That is not correct.

#### Yuseph

Joined Jun 8, 2020
45
Dude. Negative is connected to pin2 and positive to pin3. Its a noninverting amp. Whats wrong with that.

#### Papabravo

Joined Feb 24, 2006
14,266
Dude. Negative is connected to pin2 and positive to pin3. Its a noninverting amp. Whats wrong with that.
Dude -- those are the inputs. Pins 4 and 7 are the power pins. What is connected to the power pins?
Do you have a schematic drawing, that conveys your intentions? The picture is nearly worthless for that purpose. You need to understand these things when asking for help.

#### Yuseph

Joined Jun 8, 2020
45
Dude -- those are the inputs. Pins 4 and 7 are the power pins. What is connected to the power pins?
Do you have a schematic drawing, that conveys your intentions? The picture is nearly worthless for that purpose. You need to understand these things when asking for help.
You're right.
Pin4 v-
Pin7 v+
Pin2 imput -
Pin3 imput +

#### OBW0549

Joined Mar 2, 2015
3,517
Dude. Negative is connected to pin2 and positive to pin3. Its a noninverting amp. Whats wrong with that.
Dude. You're doing it wrong. You DO NOT connect your input between pins 2 and 3.

The correct way to make a non-inverting amplifier with an op amp is shown right on page 1 of the 741 data sheet. Always read the data sheet.

#### dl324

Joined Mar 30, 2015
11,317
Yo guys i have a 741 ic issue.
R2 (at the bottom)= 10kohm
R1 = 1kohm
Yo dude. How about posting a schematic with the relevant details (like power supply voltages)?

I can't see where the hidden terminal of the 10k resistor is going. Looks like it might be pin 1, but that would be a mistake. The feedback resistor is 1k, so you're not going to get a gain of 11.
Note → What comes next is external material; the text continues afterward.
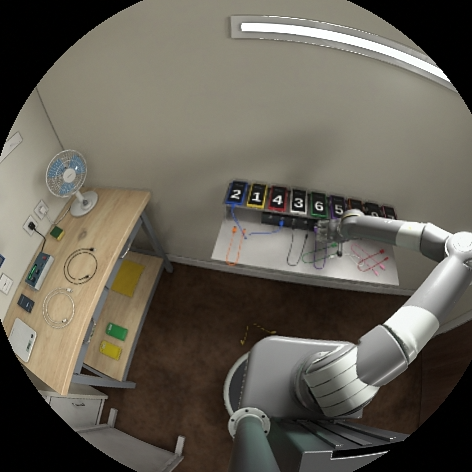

If you're going to post a 4MB picture, at least make sure it shows relevant details clearly. Then reduce image size for those who have slow internet connections.

What is the battery chemistry? If it's NiMh or NiCd, the circuit can't work because the common mode input range will be essentially nil.

LM741 was a good opamp in it's heyday (best thing since sliced bread at the time), and is still decent for those who know how to use it; but it's not suitable for newbies who can't, or won't, read the datasheet.

#### Yuseph

Joined Jun 8, 2020
45

I dont know about the chemistry.
R2 is 10kohm and r1 1kohm. That gives 11.
Maybe im not measuring properly. Im touching the black probe to imput 2 and the red probe to the output. So i dont know the book doesnt give those details

#### dl324

Joined Mar 30, 2015
11,317
I dont know about the chemistry.
What type of batteries are you using?
R2 is 10kohm and r1 1kohm. That gives 11.
R1 is the feedback resistor. You'd get a gain of 1.1 if you wired it correctly, but R2 is shorted. It seems that you're trying to measure a DC voltage of two of your batteries in series and you're using 2 of those batteries in series as the power source. That don't work. You need to read the datasheet.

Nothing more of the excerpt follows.